Step 5: Run the Simulation
- We need to save the script as star_bus_hybrid.tcl.
- Execute the script in NS2:
ns star_bus_hybrid.tcl
It will create two files:
- star_bus_hybrid.tr: A trace files, which records the packet-level information.
- star_bus_hybrid.nam: A NAM file for envisoning the network in NAM.
Step 6: Visualize the Simulation Using NAM
To envision the Star-Bus Hybrid Topology within NAM:
nam star_bus_hybrid.nam
In NAM, we will observe:
- The star topologies with the central hubs are attaching several end devices.
- The bus link associating the central hubs of the two star topologies.
- Packet transmissions among the devices within Star 1 and Star 2 via the bus.
Step 7: Analyze the Trace File
The trace file (star_bus_hybrid.tr) records every network events, like:
- Packet transmissions and receptions among the nodes.
- Packet drops or delays are triggered by network congestion or link conditions.
We can utilize the tools such as AWK, Python, or custom scripts to examine the trace file and extract crucial performance parameters like:
- Packet delivery ratio (PDR).
- End-to-end delay amongst nodes in distinct star topologies.
- Network throughput over the bus.
Step 8: Enhance the Simulation
Below is a few ways to prolong or improve the simulation:
- Add More Star Topologies: Prolong the bus to associate additional star topologies, which replicating a larger hybrid network.
- Simulate Link Failures: Launch the link or node failures to monitor how the network performs when few links are down.

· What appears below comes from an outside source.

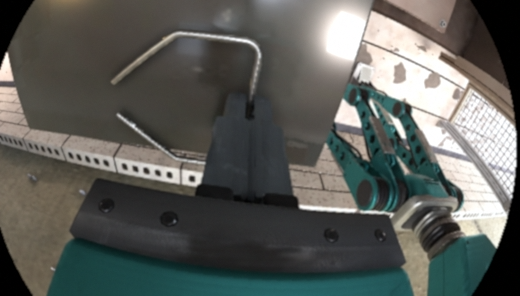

- Dynamic Traffic: Launch the diverse kinds of traffic like FTP, HTTP among the nodes to replicate additional realistic scenarios.
- Measure Performance Metrics: Investigate the performance parameters like latency, throughput, and packet loss under distinct traffic loads or failure situations.

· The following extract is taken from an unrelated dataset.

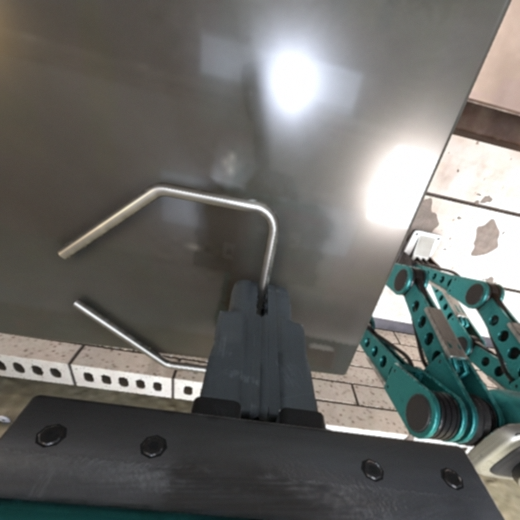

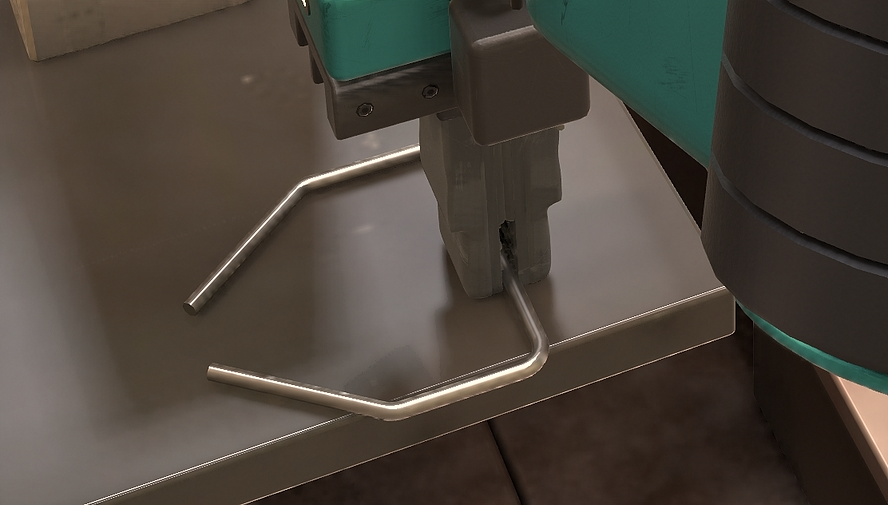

Finally, we have seen how the Star Bus Hybrid Topology is simulated and executed in NS2 environment through this brief simulation procedure. If we have any doubts regarding this topic, we will clarify it whenever it rises.

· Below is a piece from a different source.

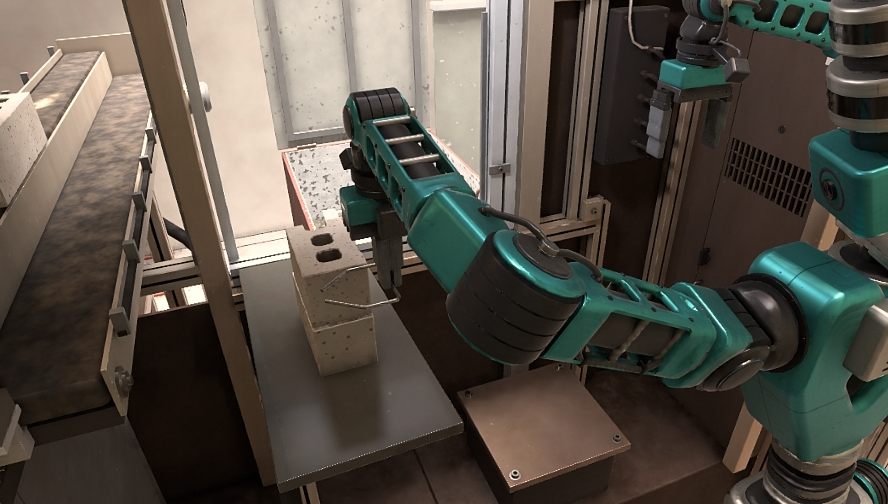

phdprime.com team focus on the central hub (switch/router) for your projects. To assist you in simulating Star Bus Hybrid Topology Projects using the NS2 tool, we will provide you with comprehensive solutions and simulation support. Additionally, we can help you generate the best thesis ideas and topics customized to your concepts.